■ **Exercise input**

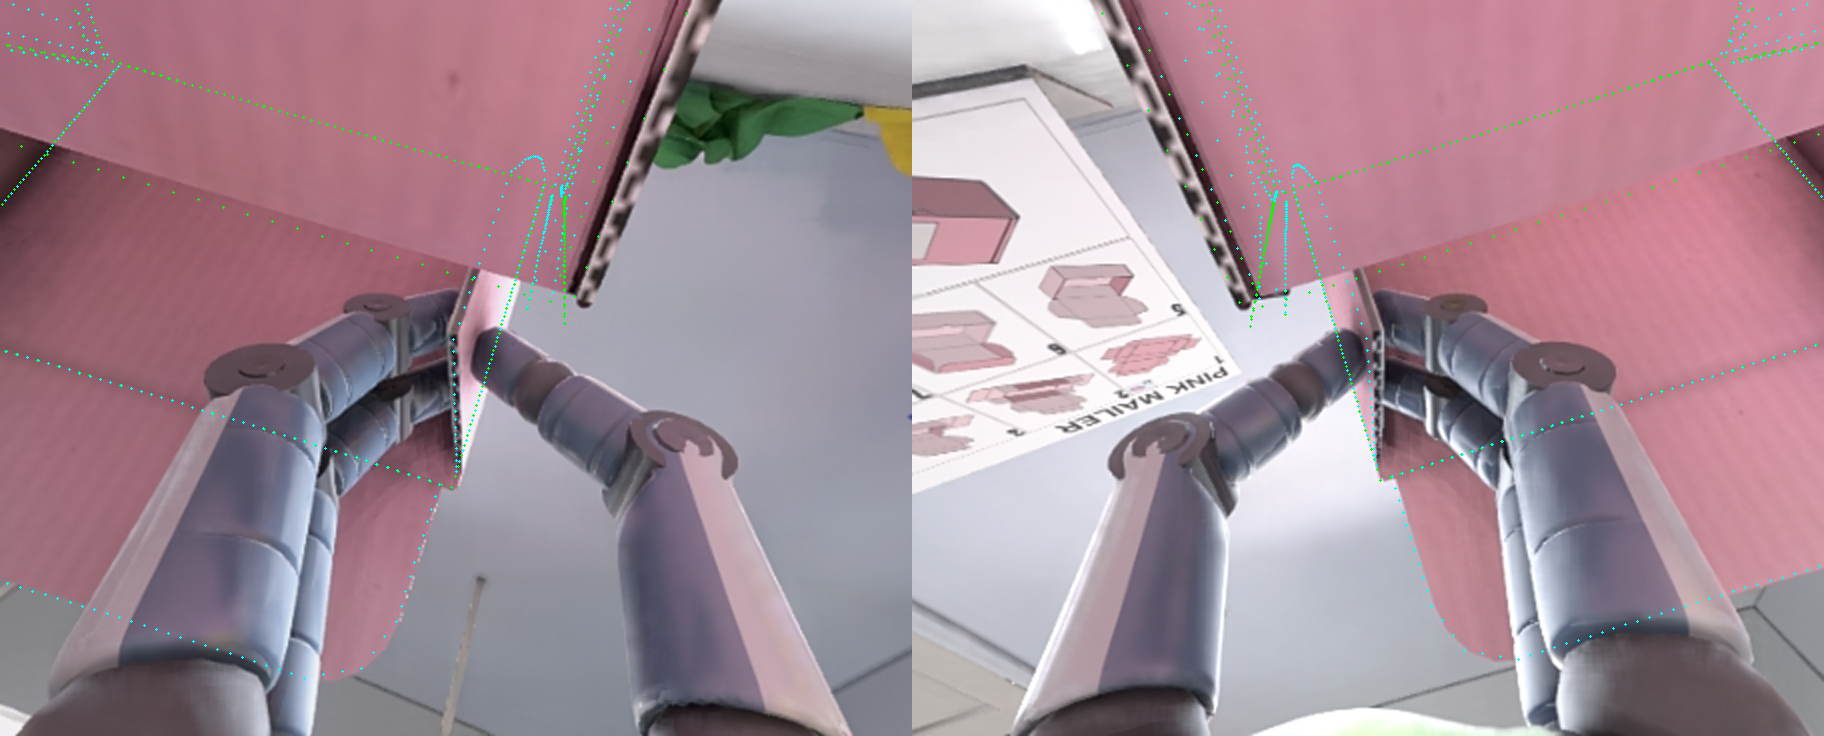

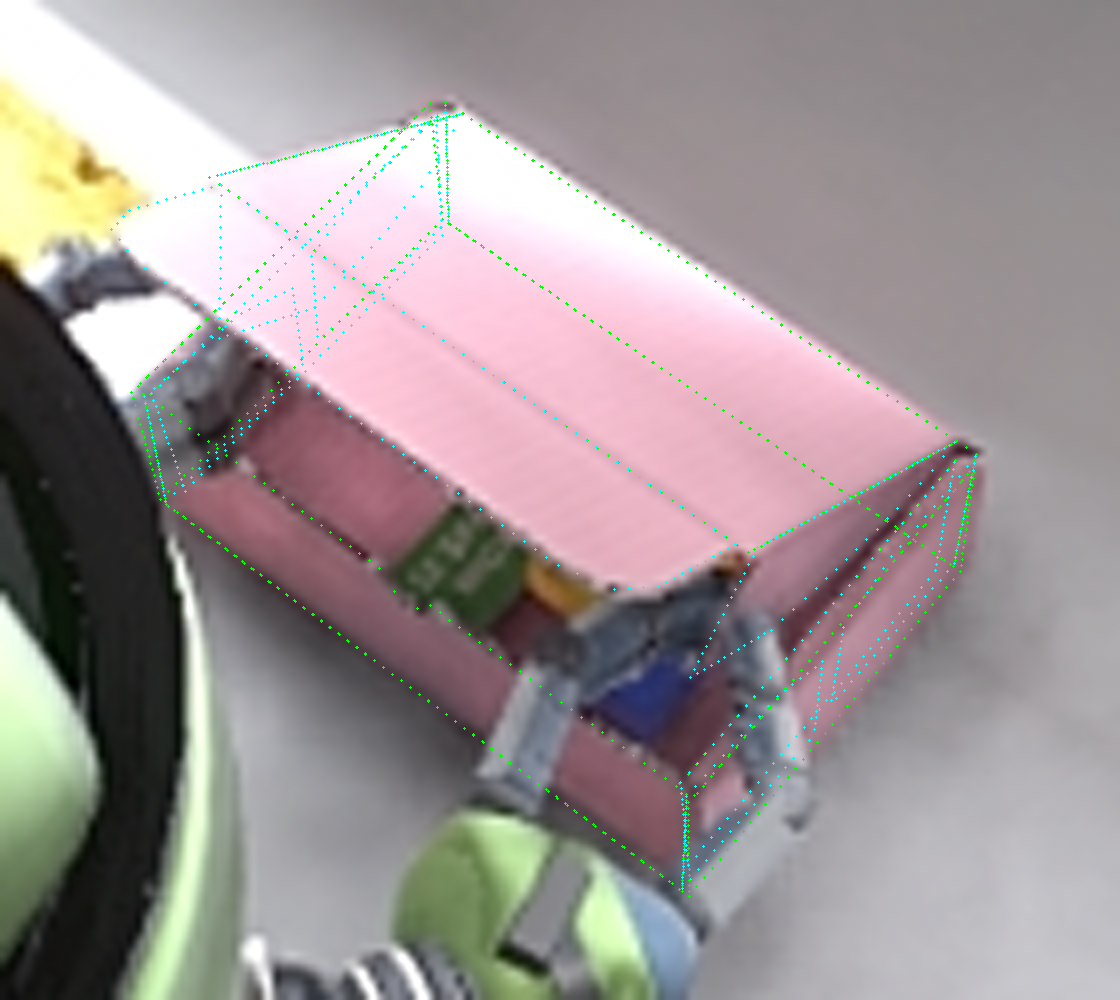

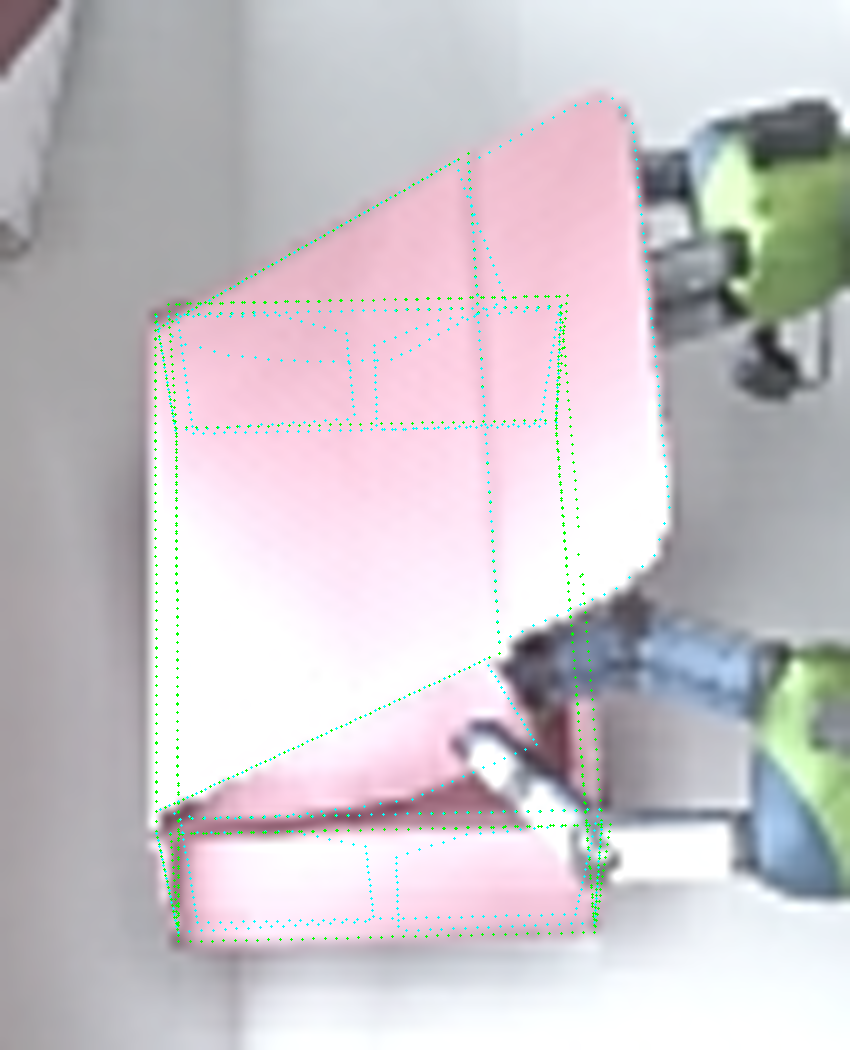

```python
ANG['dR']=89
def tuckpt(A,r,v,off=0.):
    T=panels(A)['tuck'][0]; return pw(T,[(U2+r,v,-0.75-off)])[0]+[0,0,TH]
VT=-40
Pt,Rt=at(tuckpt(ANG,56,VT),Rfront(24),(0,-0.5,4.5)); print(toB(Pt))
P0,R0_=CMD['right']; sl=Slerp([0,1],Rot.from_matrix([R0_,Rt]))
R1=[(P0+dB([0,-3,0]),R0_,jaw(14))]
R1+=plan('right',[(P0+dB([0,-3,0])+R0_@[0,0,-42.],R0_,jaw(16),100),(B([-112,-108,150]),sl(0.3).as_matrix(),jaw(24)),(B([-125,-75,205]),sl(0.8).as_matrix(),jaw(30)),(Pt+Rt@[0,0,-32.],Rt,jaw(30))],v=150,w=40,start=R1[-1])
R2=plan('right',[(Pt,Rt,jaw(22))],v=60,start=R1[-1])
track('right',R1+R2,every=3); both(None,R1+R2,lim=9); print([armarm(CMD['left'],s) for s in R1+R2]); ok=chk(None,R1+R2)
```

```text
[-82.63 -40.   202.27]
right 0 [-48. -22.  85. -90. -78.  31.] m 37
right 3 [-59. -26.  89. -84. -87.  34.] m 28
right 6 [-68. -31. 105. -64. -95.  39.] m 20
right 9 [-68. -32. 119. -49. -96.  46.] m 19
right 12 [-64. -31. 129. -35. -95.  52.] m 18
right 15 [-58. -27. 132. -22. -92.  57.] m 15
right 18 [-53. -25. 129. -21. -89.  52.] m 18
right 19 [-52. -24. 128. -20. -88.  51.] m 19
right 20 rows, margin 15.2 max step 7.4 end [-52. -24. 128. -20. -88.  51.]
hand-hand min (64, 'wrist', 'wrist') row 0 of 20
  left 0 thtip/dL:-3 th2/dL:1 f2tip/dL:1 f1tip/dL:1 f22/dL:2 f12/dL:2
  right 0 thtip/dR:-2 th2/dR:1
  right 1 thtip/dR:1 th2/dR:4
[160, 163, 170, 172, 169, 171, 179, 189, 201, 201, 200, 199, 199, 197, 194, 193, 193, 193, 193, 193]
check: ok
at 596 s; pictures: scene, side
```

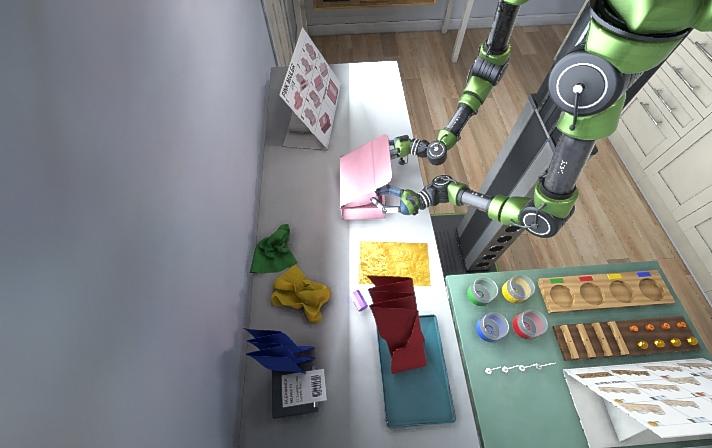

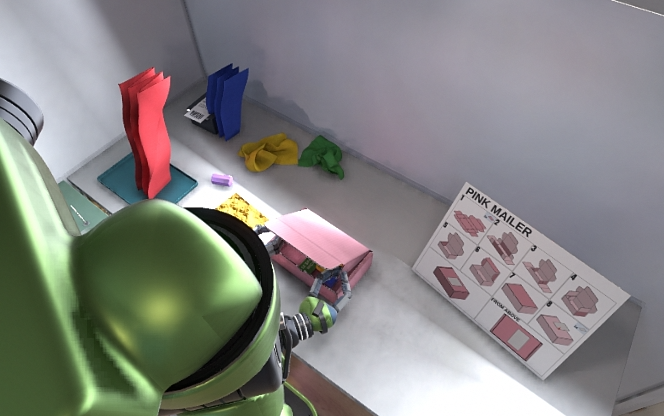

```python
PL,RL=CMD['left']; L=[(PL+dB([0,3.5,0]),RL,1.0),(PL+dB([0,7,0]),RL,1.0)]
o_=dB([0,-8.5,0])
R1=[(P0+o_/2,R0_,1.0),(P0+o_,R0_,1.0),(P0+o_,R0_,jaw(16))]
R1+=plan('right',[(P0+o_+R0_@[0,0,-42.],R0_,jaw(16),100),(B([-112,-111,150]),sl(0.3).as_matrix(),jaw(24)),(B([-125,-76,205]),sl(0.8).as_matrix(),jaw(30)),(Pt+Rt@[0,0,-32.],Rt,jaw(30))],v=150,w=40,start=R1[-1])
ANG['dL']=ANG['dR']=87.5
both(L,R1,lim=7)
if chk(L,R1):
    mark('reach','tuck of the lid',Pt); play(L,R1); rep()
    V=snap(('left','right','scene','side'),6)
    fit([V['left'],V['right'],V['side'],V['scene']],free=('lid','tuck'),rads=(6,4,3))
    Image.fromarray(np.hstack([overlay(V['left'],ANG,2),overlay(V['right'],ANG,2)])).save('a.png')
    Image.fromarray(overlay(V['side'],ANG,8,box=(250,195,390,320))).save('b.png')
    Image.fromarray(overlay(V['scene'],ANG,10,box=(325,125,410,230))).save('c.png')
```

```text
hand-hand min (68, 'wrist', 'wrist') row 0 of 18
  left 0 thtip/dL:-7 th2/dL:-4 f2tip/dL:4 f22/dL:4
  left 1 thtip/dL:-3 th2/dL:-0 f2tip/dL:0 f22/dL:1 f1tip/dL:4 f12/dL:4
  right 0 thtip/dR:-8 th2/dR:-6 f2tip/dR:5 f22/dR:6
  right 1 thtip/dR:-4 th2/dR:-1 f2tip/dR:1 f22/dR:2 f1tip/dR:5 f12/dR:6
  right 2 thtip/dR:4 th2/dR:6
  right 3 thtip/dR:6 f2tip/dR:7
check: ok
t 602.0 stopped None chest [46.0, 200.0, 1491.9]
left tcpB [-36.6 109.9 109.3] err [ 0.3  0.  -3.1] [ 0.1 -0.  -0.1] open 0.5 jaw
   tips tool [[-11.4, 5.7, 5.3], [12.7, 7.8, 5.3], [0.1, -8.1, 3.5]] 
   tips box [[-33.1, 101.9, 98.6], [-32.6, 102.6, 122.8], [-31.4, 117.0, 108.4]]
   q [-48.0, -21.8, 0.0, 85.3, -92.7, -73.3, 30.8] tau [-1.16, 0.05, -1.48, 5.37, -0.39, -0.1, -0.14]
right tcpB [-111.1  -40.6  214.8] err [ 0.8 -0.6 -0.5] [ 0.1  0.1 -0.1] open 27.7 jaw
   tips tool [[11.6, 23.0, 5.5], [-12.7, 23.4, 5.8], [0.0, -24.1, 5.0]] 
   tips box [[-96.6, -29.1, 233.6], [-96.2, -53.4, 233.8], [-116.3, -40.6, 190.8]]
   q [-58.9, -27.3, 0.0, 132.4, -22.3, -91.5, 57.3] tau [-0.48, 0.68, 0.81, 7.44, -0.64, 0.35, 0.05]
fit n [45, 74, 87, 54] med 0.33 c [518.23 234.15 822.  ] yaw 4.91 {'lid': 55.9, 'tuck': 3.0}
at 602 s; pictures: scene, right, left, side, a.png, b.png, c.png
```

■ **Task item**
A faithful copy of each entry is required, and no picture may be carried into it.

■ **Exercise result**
```python
ANG['dR']=89
def tuckpt(A,r,v,off=0.):
    T=panels(A)['tuck'][0]; return pw(T,[(U2+r,v,-0.75-off)])[0]+[0,0,TH]
VT=-40
Pt,Rt=at(tuckpt(ANG,56,VT),Rfront(24),(0,-0.5,4.5)); print(toB(Pt))
P0,R0_=CMD['right']; sl=Slerp([0,1],Rot.from_matrix([R0_,Rt]))
R1=[(P0+dB([0,-3,0]),R0_,jaw(14))]
R1+=plan('right',[(P0+dB([0,-3,0])+R0_@[0,0,-42.],R0_,jaw(16),100),(B([-112,-108,150]),sl(0.3).as_matrix(),jaw(24)),(B([-125,-75,205]),sl(0.8).as_matrix(),jaw(30)),(Pt+Rt@[0,0,-32.],Rt,jaw(30))],v=150,w=40,start=R1[-1])
R2=plan('right',[(Pt,Rt,jaw(22))],v=60,start=R1[-1])
track('right',R1+R2,every=3); both(None,R1+R2,lim=9); print([armarm(CMD['left'],s) for s in R1+R2]); ok=chk(None,R1+R2)
```

```text
[-82.63 -40.   202.27]
right 0 [-48. -22.  85. -90. -78.  31.] m 37
right 3 [-59. -26.  89. -84. -87.  34.] m 28
right 6 [-68. -31. 105. -64. -95.  39.] m 20
right 9 [-68. -32. 119. -49. -96.  46.] m 19
right 12 [-64. -31. 129. -35. -95.  52.] m 18
right 15 [-58. -27. 132. -22. -92.  57.] m 15
right 18 [-53. -25. 129. -21. -89.  52.] m 18
right 19 [-52. -24. 128. -20. -88.  51.] m 19
right 20 rows, margin 15.2 max step 7.4 end [-52. -24. 128. -20. -88.  51.]
hand-hand min (64, 'wrist', 'wrist') row 0 of 20
  left 0 thtip/dL:-3 th2/dL:1 f2tip/dL:1 f1tip/dL:1 f22/dL:2 f12/dL:2
  right 0 thtip/dR:-2 th2/dR:1
  right 1 thtip/dR:1 th2/dR:4
[160, 163, 170, 172, 169, 171, 179, 189, 201, 201, 200, 199, 199, 197, 194, 193, 193, 193, 193, 193]
check: ok
at 596 s; pictures: scene, side
```



```python
PL,RL=CMD['left']; L=[(PL+dB([0,3.5,0]),RL,1.0),(PL+dB([0,7,0]),RL,1.0)]
o_=dB([0,-8.5,0])
R1=[(P0+o_/2,R0_,1.0),(P0+o_,R0_,1.0),(P0+o_,R0_,jaw(16))]
R1+=plan('right',[(P0+o_+R0_@[0,0,-42.],R0_,jaw(16),100),(B([-112,-111,150]),sl(0.3).as_matrix(),jaw(24)),(B([-125,-76,205]),sl(0.8).as_matrix(),jaw(30)),(Pt+Rt@[0,0,-32.],Rt,jaw(30))],v=150,w=40,start=R1[-1])
ANG['dL']=ANG['dR']=87.5
both(L,R1,lim=7)
if chk(L,R1):
    mark('reach','tuck of the lid',Pt); play(L,R1); rep()
    V=snap(('left','right','scene','side'),6)
    fit([V['left'],V['right'],V['side'],V['scene']],free=('lid','tuck'),rads=(6,4,3))
    Image.fromarray(np.hstack([overlay(V['left'],ANG,2),overlay(V['right'],ANG,2)])).save('a.png')
    Image.fromarray(overlay(V['side'],ANG,8,box=(250,195,390,320))).save('b.png')
    Image.fromarray(overlay(V['scene'],ANG,10,box=(325,125,410,230))).save('c.png')
```

```text
hand-hand min (68, 'wrist', 'wrist') row 0 of 18
  left 0 thtip/dL:-7 th2/dL:-4 f2tip/dL:4 f22/dL:4
  left 1 thtip/dL:-3 th2/dL:-0 f2tip/dL:0 f22/dL:1 f1tip/dL:4 f12/dL:4
  right 0 thtip/dR:-8 th2/dR:-6 f2tip/dR:5 f22/dR:6
  right 1 thtip/dR:-4 th2/dR:-1 f2tip/dR:1 f22/dR:2 f1tip/dR:5 f12/dR:6
  right 2 thtip/dR:4 th2/dR:6
  right 3 thtip/dR:6 f2tip/dR:7
check: ok
t 602.0 stopped None chest [46.0, 200.0, 1491.9]
left tcpB [-36.6 109.9 109.3] err [ 0.3  0.  -3.1] [ 0.1 -0.  -0.1] open 0.5 jaw
   tips tool [[-11.4, 5.7, 5.3], [12.7, 7.8, 5.3], [0.1, -8.1, 3.5]] 
   tips box [[-33.1, 101.9, 98.6], [-32.6, 102.6, 122.8], [-31.4, 117.0, 108.4]]
   q [-48.0, -21.8, 0.0, 85.3, -92.7, -73.3, 30.8] tau [-1.16, 0.05, -1.48, 5.37, -0.39, -0.1, -0.14]
right tcpB [-111.1  -40.6  214.8] err [ 0.8 -0.6 -0.5] [ 0.1  0.1 -0.1] open 27.7 jaw
   tips tool [[11.6, 23.0, 5.5], [-12.7, 23.4, 5.8], [0.0, -24.1, 5.0]] 
   tips box [[-96.6, -29.1, 233.6], [-96.2, -53.4, 233.8], [-116.3, -40.6, 190.8]]
   q [-58.9, -27.3, 0.0, 132.4, -22.3, -91.5, 57.3] tau [-0.48, 0.68, 0.81, 7.44, -0.64, 0.35, 0.05]
fit n [45, 74, 87, 54] med 0.33 c [518.23 234.15 822.  ] yaw 4.91 {'lid': 55.9, 'tuck': 3.0}
at 602 s; pictures: scene, right, left, side, a.png, b.png, c.png
```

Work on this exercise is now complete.